We’ll get there as storage costs fall. And in about 5 years it’ll be another monthly bill we don’t even think about. But for now the price needs to fall a lot before it’s a mass consumer or even small business market.

And then consumers will start putting lots more online…think banking records and medical records. Perhaps a few tech companies are starting to think about that, eh?

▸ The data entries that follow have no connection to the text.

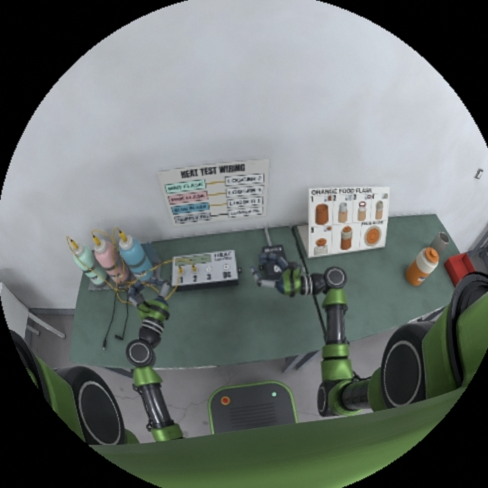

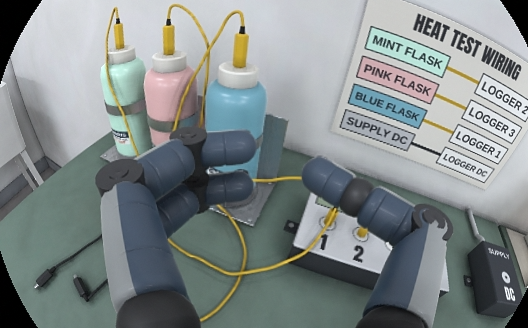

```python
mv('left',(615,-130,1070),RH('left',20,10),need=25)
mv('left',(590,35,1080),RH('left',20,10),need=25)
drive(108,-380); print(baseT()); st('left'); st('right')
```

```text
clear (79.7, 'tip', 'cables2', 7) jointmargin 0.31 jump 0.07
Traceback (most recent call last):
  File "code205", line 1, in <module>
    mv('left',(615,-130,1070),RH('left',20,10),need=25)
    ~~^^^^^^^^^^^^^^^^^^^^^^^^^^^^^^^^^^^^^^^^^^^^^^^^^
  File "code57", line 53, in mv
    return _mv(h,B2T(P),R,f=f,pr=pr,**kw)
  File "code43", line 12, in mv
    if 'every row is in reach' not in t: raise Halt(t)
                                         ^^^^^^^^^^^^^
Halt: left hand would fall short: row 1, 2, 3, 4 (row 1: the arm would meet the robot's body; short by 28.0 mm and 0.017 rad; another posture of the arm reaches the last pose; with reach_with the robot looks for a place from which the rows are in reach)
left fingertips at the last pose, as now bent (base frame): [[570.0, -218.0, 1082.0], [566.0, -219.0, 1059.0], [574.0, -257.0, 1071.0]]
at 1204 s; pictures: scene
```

TECH: Do you believe in RHIOs?

Friend of THCB Matt Quinn does, if people can just trust each other—apparently they’ve got some trust going in Ohio. Well worth a read, althought the main purpose of a RHIO needs to be a central ASP providing applications for smaller practices; and that has some of the same problems of the back-up storage issue I’m writing about elsewhere on THCB today.

Anyway to figure out what’s going on in Ohio, read Matt’s letter to Hospitals & Health Networks.

PHYSICIANS/PHARMA/TECH: A take on the news, sort of

Things we already knew:

Doctors are poor at judging their own abilities. It’s a bit like everyone says they’re a good driver, but that 75% of drivers are terrible.

Merck earnestly believes that it was as pure as the driven snow over Vioxx and never knew that it was dangerous until it took it off the market(who knew about Dodgeball, eh — let alone what Kaiser knew several months earlier).

Little girls don’t really cry tears of stone

Things that I don’t think we did know

Online PHR use is up to 7% by July. Which is about 6% higher than they said it was 2 years ago.

According to the survey, commissioned by UnitedHealth Group and conducted by Harris Interactive ® , only 7 percent of U.S. adults use online personal health records and 35 percent of people surveyed were not even aware this resource technology exists.